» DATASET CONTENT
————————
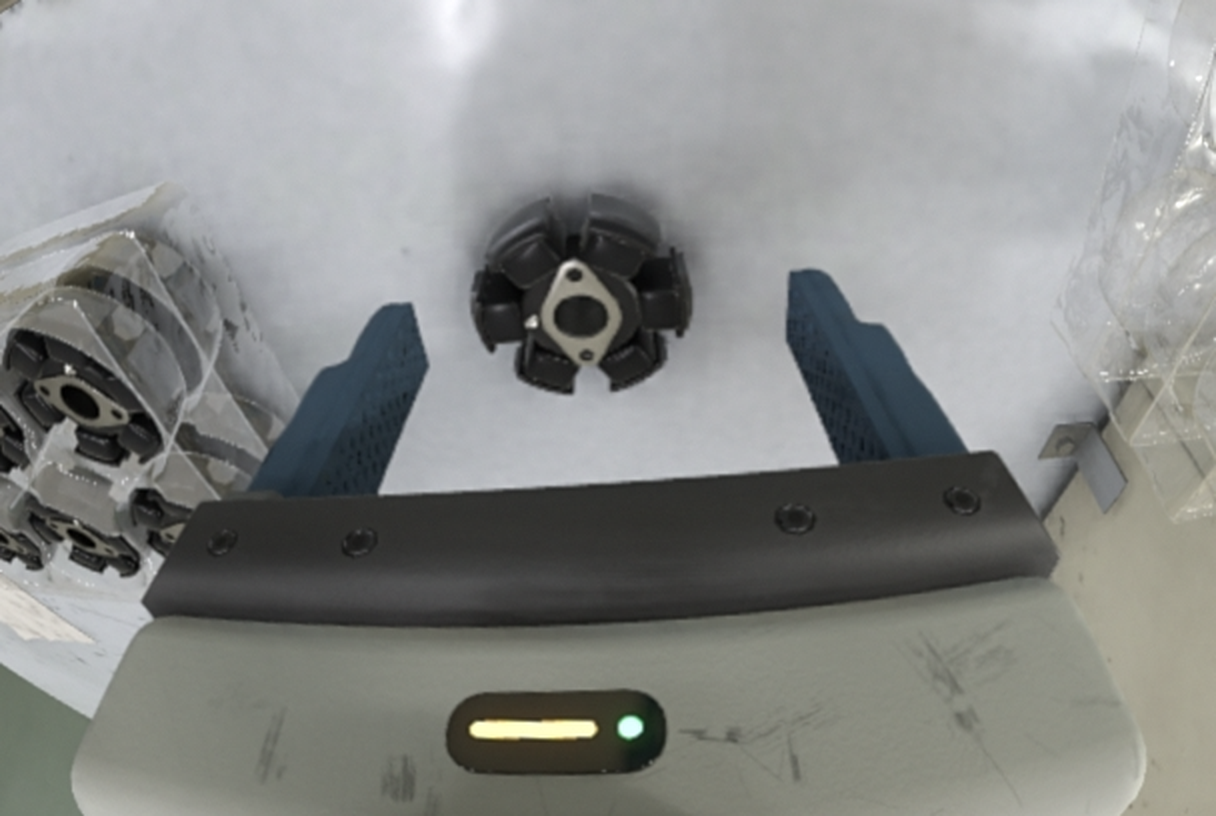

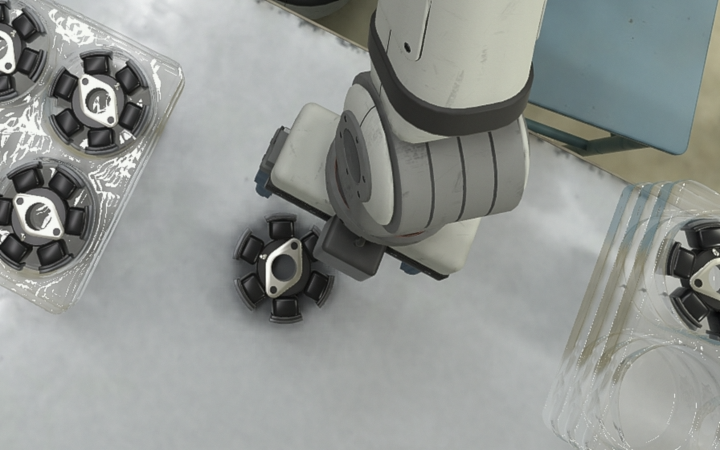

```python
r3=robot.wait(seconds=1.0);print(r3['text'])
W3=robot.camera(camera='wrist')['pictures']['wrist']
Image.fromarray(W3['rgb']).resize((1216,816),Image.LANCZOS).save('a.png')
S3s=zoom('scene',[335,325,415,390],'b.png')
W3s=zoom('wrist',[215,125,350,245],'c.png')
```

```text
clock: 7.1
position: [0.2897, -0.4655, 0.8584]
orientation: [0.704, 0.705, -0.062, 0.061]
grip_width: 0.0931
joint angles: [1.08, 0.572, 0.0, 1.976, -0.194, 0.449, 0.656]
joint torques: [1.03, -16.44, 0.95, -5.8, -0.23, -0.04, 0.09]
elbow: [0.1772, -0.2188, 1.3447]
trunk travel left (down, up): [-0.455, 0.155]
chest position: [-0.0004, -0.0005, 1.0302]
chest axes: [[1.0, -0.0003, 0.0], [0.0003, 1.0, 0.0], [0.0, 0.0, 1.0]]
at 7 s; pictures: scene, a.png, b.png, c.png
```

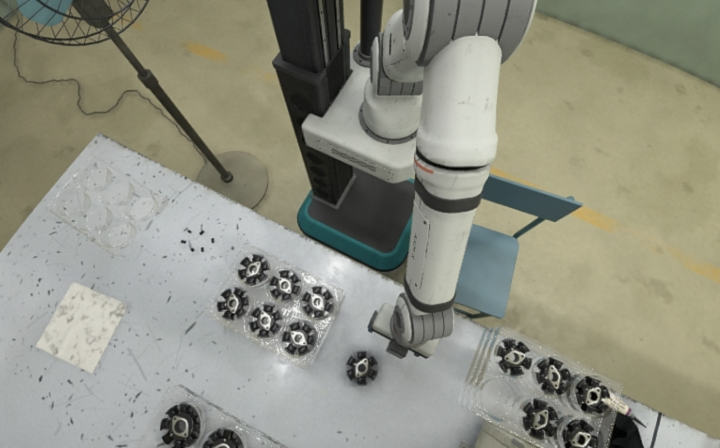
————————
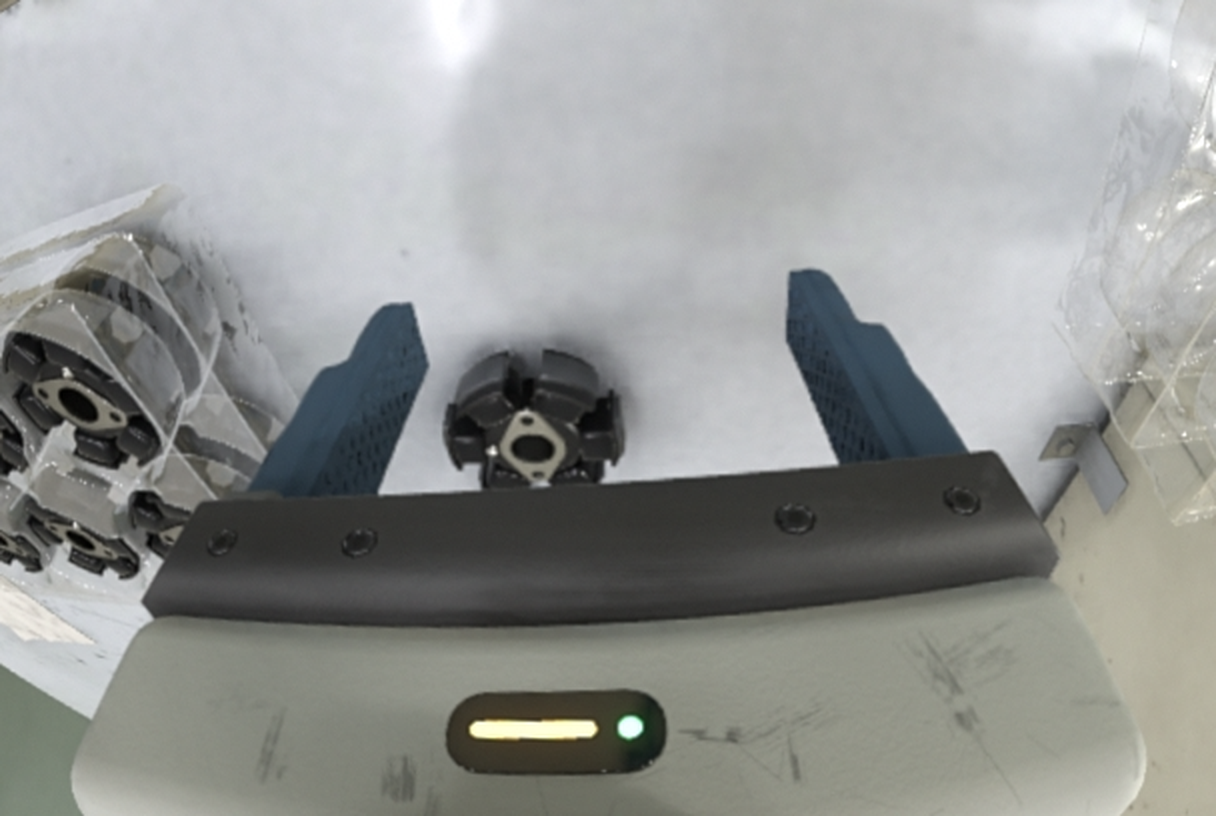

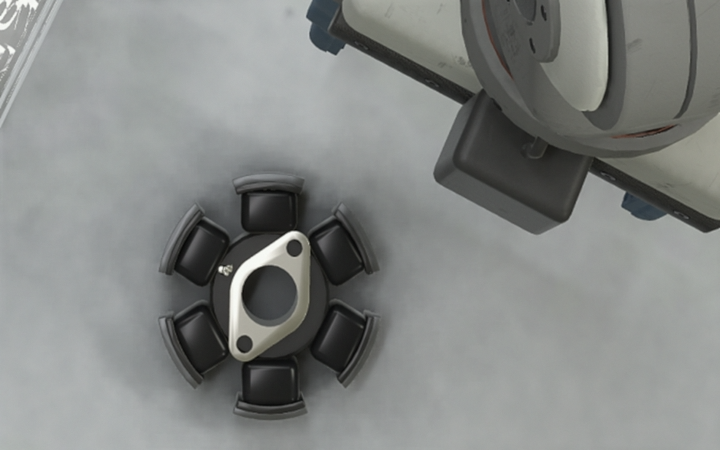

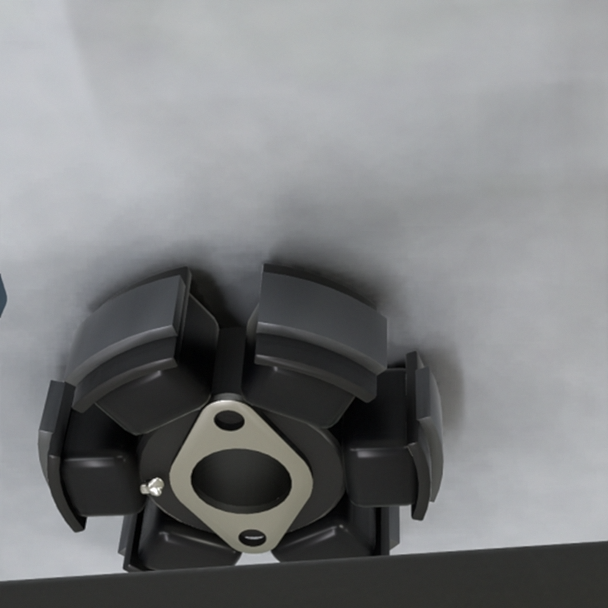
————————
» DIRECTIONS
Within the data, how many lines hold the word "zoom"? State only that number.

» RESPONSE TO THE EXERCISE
2